Capacity firming for renewables: Co-located batteries can help firm renewable supply, making solar and wind energy more viable for 24/7 data centre operations.
Sustainability and net zero alignment: Australia is moving rapidly toward net-zero, with large energy users increasingly expected by government and clients to demonstrate low-carbon operation. Co-located batteries support renewable integration and coupled with virtual power purchase agreements or behind-the-meter energy generation.
Participation in emerging markets: The ongoing development of "two-sided markets", distributed energy resource integration, and capacity mechanisms mean new roles are emerging for flexible assets like BESS.
Other considerations
When planning a co-located battery in the NEM, investors and operators should consider:
Location: Revenue opportunities differ markedly by State and region. FCAS pricing, network tariffs, and residential solar penetration vary, with flow-on effects for battery operating costs and revenue opportunities.
Regulatory approvals: Connecting into and participating in electricity markets is highly regulated. In addition to local, state and federal planning, environmental and project approvals, projects need to satisfy technical and other performance and regulatory standards under national electricity laws, initially to secure a grid connection and to register as a market participant, and then on an ongoing basis. State or local laws may otherwise require a permit or exemption to operate a BESS as part of an "embedded network" (a private electricity network that supplies the data centre).
Operations and dispatch: Sophisticated control systems are essential to manage participation in multiple markets, especially when coordinating between "behind-the-meter" usage (consumption by the data centre) and market-facing services.
Project delivery: Consider whether the BESS should be developed, built and owned by the data centre owner/operator, a third party, or a joint venture, and for new data centre developments, whether the BESS should be procured and delivered as part of the data centre project or on a stand-alone basis, as a separate, co-located project.
Commercial operation: In some cases tolling or leasing arrangements may be appropriate, including where the data centre operator may not have the technical capability to operate and trade the BESS. Other, more novel approaches include revenue sharing or swaps.
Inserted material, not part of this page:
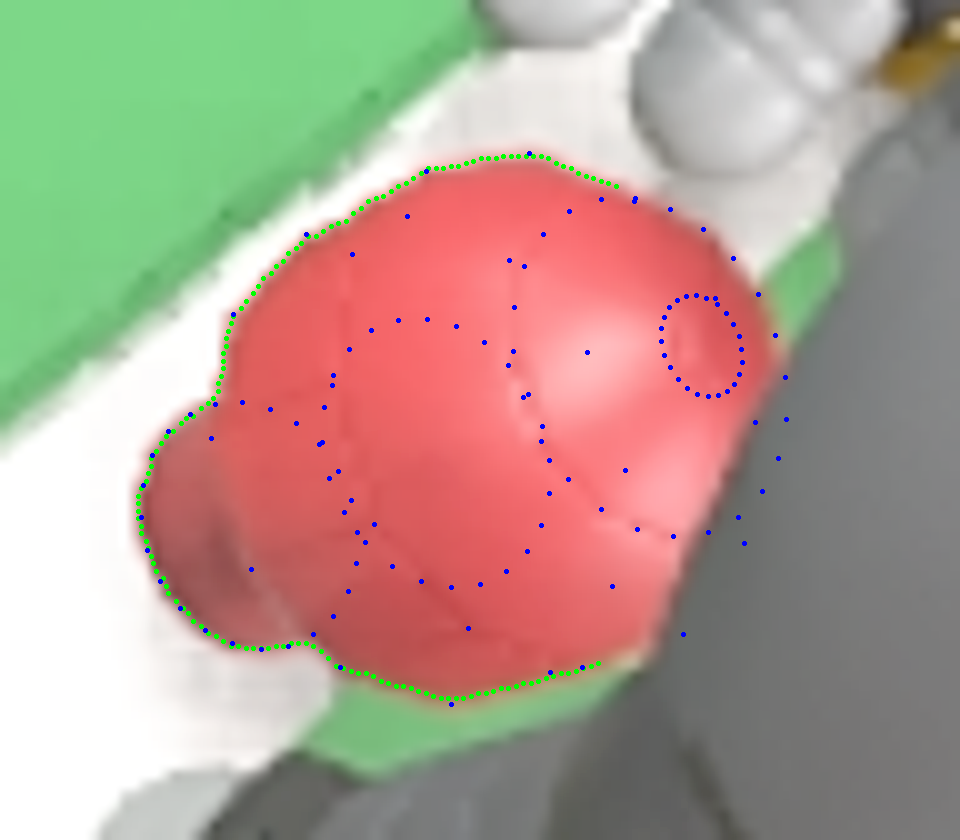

Case study: Battery tolling at Supernode Data Centre
Quinbrook Infrastructure Partners is advancing its $2.5 billion Supernode project at its Brendale campus in Queensland, Australia, integrating four hyperscale data centre installations with what will be Australia's largest battery energy storage system. The BESS is being developed in three stages. In late 2024, Quinbrook entered into tolling arrangements with Origin Energy for the first two stages (520 MW/1,856 MWh) and Queensland Government-owned generator Stanwell Corporation for the third stage (250 MW/1,010 MWh). Under tolling arrangements, the BESS is "leased" to a third party to operate, maintain and earn NEM market revenue from (and pay market costs for), in exchange for fixed "rent" payments. A battery owner will want to ensure a tolling agreement clearly defines operational limits, performance (incl. degradation) and a framework for identifying, assessing and resolving performance issues, including parties' roles, responsibilities and liability, in order to protect asset performance and longevity.
Growing momentum in the Australian market
Co-locating battery storage with data centres in the NEM is a strategic infrastructure move that leverages falling battery costs to unlock energy savings, operational resilience, and diverse revenue streams from market-facing services. As Australia’s energy transition accelerates alongside rising computational demand, more data centre operators and investors are likely to explore the opportunities presented by co-located battery storage.